While these risks are caused by small defects and discrepancies, they aggregate throughout the extended order-to-cash process and result in major impacts. Given the number and granularity of the risks, there is no single remedy other than to build the mobile content-oriented analytics and controls needed to guardrail this critical revenue stream.

Déjà’ Vu All Over Again … Or Is It?

Everything that a provider does carries risk, so the question is “does mobile content create risk beyond normal levels, and is there any precedent that can give this risk some magnitude?” The answer to both questions is ‘yes’, and a useful precedence comes from the 1990’s.

Two key changes occurred during this period. First, market restructuring created new and complex settlement processes and, secondly, providers introduced a wide array of value-added services and associated price packages that overwhelmed existing controls. Revenue leakage grew 150% from normal levels of below 2% to over 5%, which translated to more than $1B of losses. Simply put, the legacy controls failed and directly contributed to the erosion of top- and bottom-line performance.

Over time, providers architected revenue assurance controls and brought leakage down below 2%. However, in spite of everything we learned and invested around voice services, the mobile content revenue stream continues to face greater risks as mobile content continues to grow.

The Path Forward for Mobile Content

In too many cases, providers are using traditional voice methods to analyze and control mobile content. This may have been a sound approach when mobile content was 5% of ARPU and the aggregated impact was minimal. Providers can put in place mobile content analytics and controls that complement and protect the investment in voice controls, but are specifically designed for mobile content. Key points to consider include the following:

• The first critical step is to gain visibility to understand operational and financial realities at the atomic level, in order to design the right controls.

• Providers should heavily bias agile methodologies versus waterfall methodologies: simply put, the requirements needed to initiate a waterfall process are changing too rapidly to “lock down” in order to design the optimal system.

• The design can focus on initial high-value analytic targets to quickly generate cash, creating the necessary political and working capital for a largely self-funded program.

• From a broader set of ad hoc analytics, providers can deploy a set of targeted, automated controls within that same analytic environment that permeate the order-to-cash process and all of its sub-processes.

• Providers will need an ability to extend mobile content analytics and controls to critical processes that are also impacted by mobile content, including marketing, pricing, order management, customer care, and dispute management processes, among others.
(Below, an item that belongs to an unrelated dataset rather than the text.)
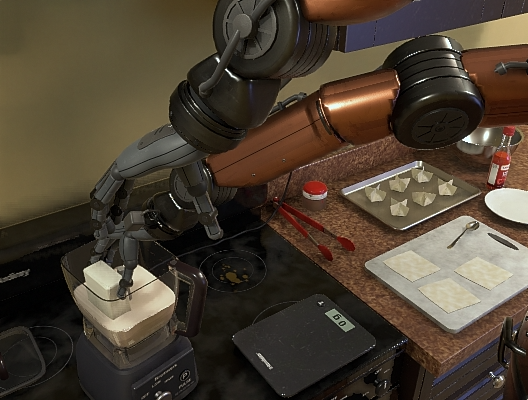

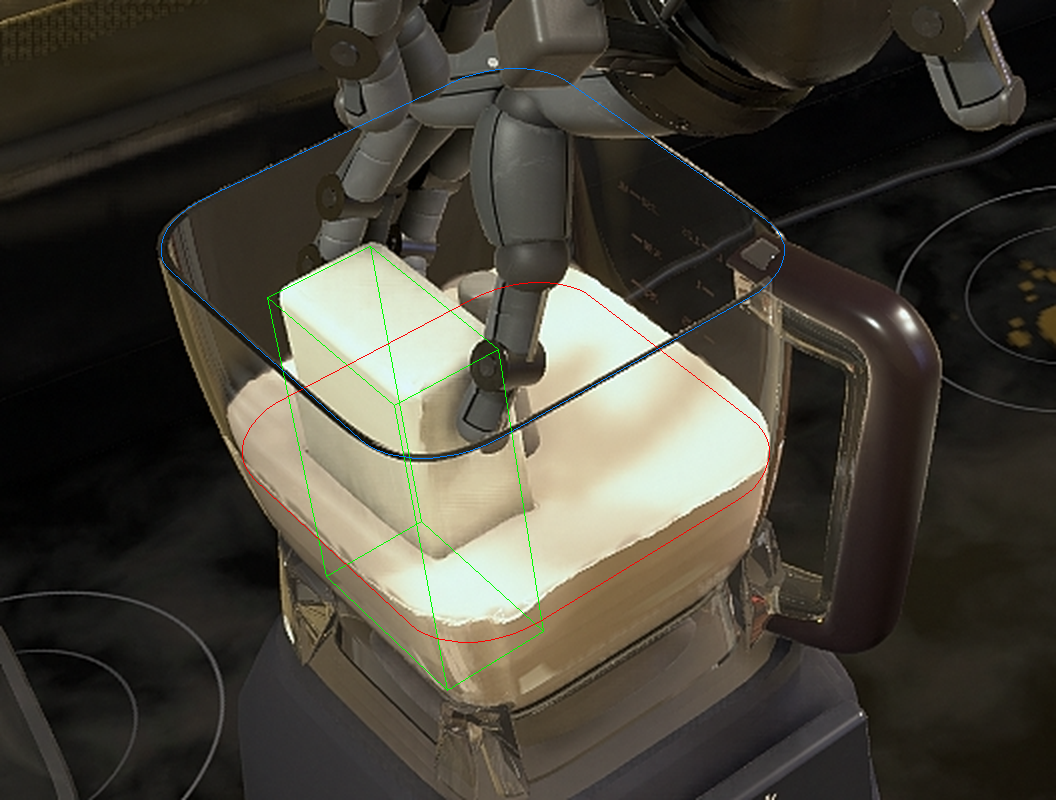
• For all analytics and controls, the solution must fully capture, validate, codify, and document the conditional logic that governs how the order-to-cash process is intended to work and whether it is, in fact, operating as intended.

Act Now

The baseline reality for most providers is that in these economic times, there are competing initiatives that cannot all be fully funded or resourced. So why fund mobile content analytics and controls and why fund them now? The first rationale is that risk may have been acceptable when mobile content was 5% or 10% of ARPU, but there is simply too much financial exposure when mobile content is at 20% of ARPU and growing to 40%. The second rationale is that mobile content is a primary point of reference for customer experience, and providers cannot afford to have avoidable errors degrade experience and risk either/both wireless or Triple Play churn. The need is clear; the payback is clear; and the solutions are available. Now is the time to take the leadership position and significantly reduce the risk to your critical growth engine.